V. T. Daniel1, D. V. Ward2, C. I. Kiefe3, B. A. McCormick2, H. P. Santry4
1University Of Massachusetts Medical School,Department Of Surgery,,Worcester, MA, USA 2University of Massachusetts Medical School,Center For Microbiome Research,Worcester, MA, USA 3University Of Massachusetts Medical School,Department of Quantitative Health Sciences,,Worcester, MA, USA 4The Ohio State University Wexner Medical Center,Department Of Surgery,Columbus, OHIO, USA
Introduction: Although many pro-inflammatory conditions have been shown to have decreased microbiome diversity (alpha) as well as dysbiosis, little is known about the gut microbiome of patients with gastrointestinal perforations with inflammatory etiologies. In addition, it is unclear whether gut dysbiosis plays a role in the development of poor outcomes of surgical patients. Therefore, the objective of our study was to prospectively evaluate outcomes of patients with gastrointestinal perforations who underwent surgical intervention, to characterize the microbiome of these patients, and to assess the alpha diversity of these patients who develop poor outcomes.
Methods: Patients with stomach, small intestine, and large intestine perforations who underwent surgical intervention at a single institution were included in this prospective, translational study. 16srRNA gene sequences extracted from swabs at the perforation site were analyzed and then the reads were clustered and classified to microbial genome using QIIME. Specific taxonomic abundances were assessed. Analysis of composition of microbiomes (ANCOM) was used to assess differences of alpha diversity within groups. Outcomes assessed were 30-day mortality, 30-day postoperative sepsis, and all-cause 30-day readmission rate.

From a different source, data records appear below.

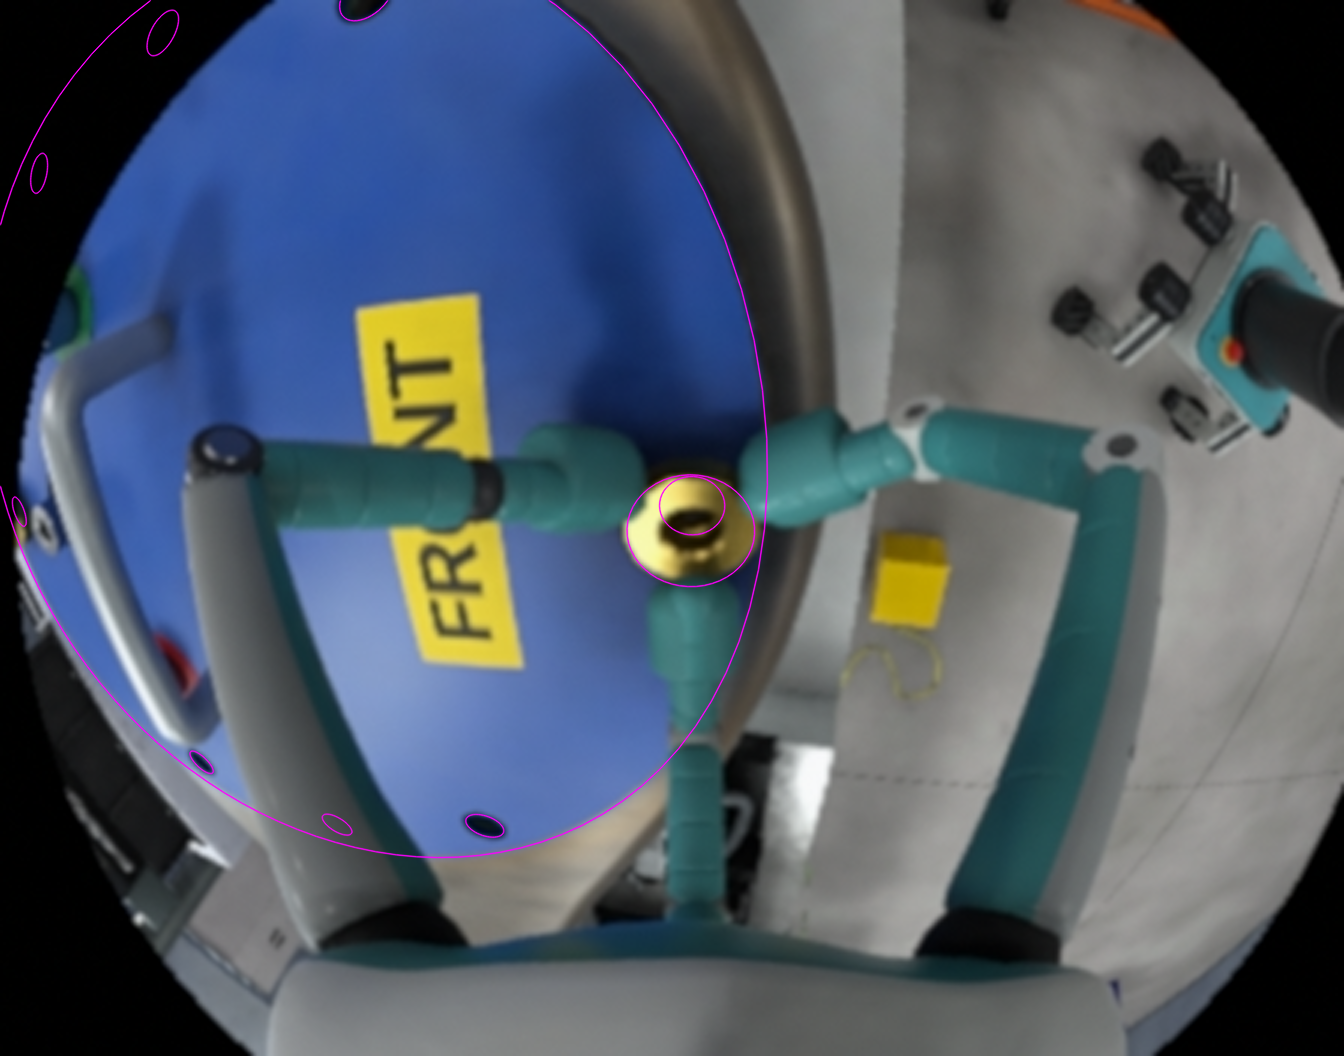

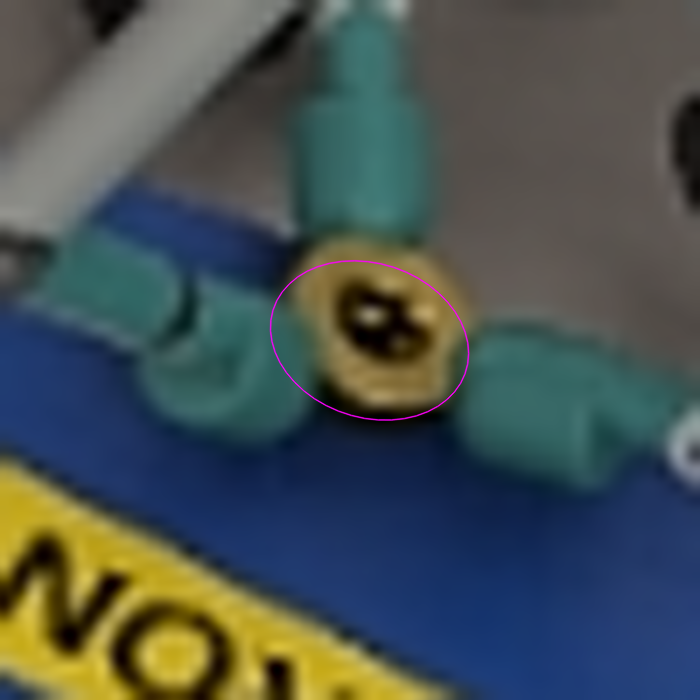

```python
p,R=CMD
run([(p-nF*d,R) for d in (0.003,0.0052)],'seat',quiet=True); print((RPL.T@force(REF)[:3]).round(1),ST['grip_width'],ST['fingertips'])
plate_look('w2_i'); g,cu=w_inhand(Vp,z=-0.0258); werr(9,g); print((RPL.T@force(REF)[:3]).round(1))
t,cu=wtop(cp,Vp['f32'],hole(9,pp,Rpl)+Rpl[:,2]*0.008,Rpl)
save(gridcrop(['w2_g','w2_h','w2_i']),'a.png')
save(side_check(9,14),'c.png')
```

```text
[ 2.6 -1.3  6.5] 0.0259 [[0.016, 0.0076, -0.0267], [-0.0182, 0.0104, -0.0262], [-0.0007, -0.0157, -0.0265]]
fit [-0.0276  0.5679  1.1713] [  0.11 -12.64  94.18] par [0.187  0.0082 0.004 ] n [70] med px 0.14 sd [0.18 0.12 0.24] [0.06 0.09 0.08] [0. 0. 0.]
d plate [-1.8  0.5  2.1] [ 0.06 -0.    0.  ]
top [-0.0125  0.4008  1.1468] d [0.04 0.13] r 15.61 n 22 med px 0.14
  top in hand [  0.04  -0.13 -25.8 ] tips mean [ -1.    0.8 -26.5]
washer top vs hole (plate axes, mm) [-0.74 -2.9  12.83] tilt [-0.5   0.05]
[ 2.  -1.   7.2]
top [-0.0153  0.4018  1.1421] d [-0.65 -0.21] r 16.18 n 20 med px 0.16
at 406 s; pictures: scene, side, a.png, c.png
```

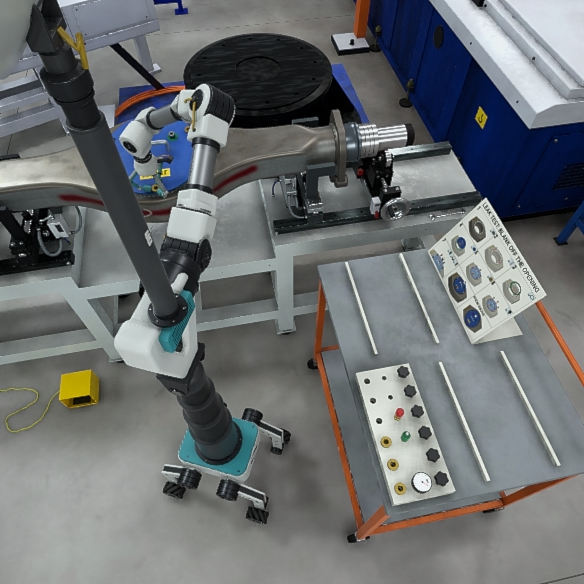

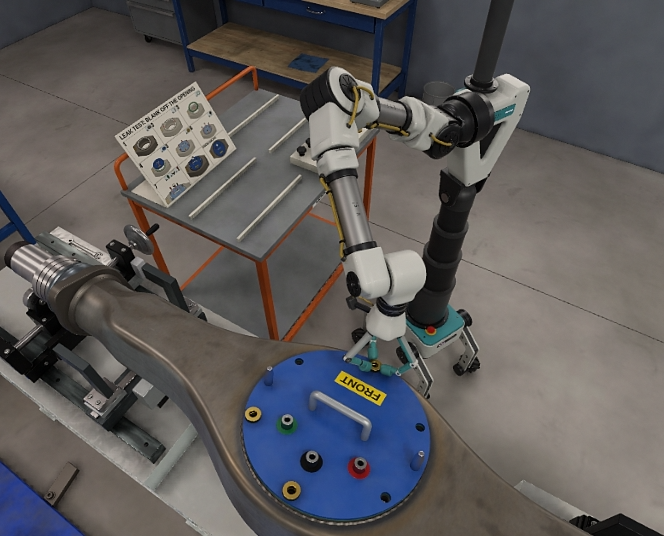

Results: Interim analysis demonstrated overall 28 subjects with stomach (18%), small intestine (36%), and large intestine (46%) perforations underwent surgical intervention. The majority were males (68%) with a mean age of 66 years (SD 16 years) who were not smokers (71%) nor used steroids (86%). The 30-day mortality rate was 14% and postoperative sepsis rate was 50%. 30-day readmission rate was 11%. Bacteroidetes dominated the gut microbiome of patients with gastrointestinal perforations. Although not significant, microbiome alpha diversity was lower for the following groups: those who died within 30 days postoperatively compared to those who did not (p=0.59), those with postoperative sepsis compared to those without (p=0.76), and those who were readmitted within 30 days compared to those who were not (p=-.67).
Conclusion: In our small sample size, we did not find any significant differences in microbiome alpha diversity among patients with gastrointestinal perforations who had poor postoperative outcomes; however these preliminary data demonstrate high mortality among those with gastrointestinal perforations and suggest possible similarities between gut microbiome of patients with gastrointestinal perforations. Further research is needed to better characterize the microbiome of a larger sample of patients with gastrointestinal perforations compared to controls, and furthermore, those with gastrointestinal perforations who develop poor outcomes.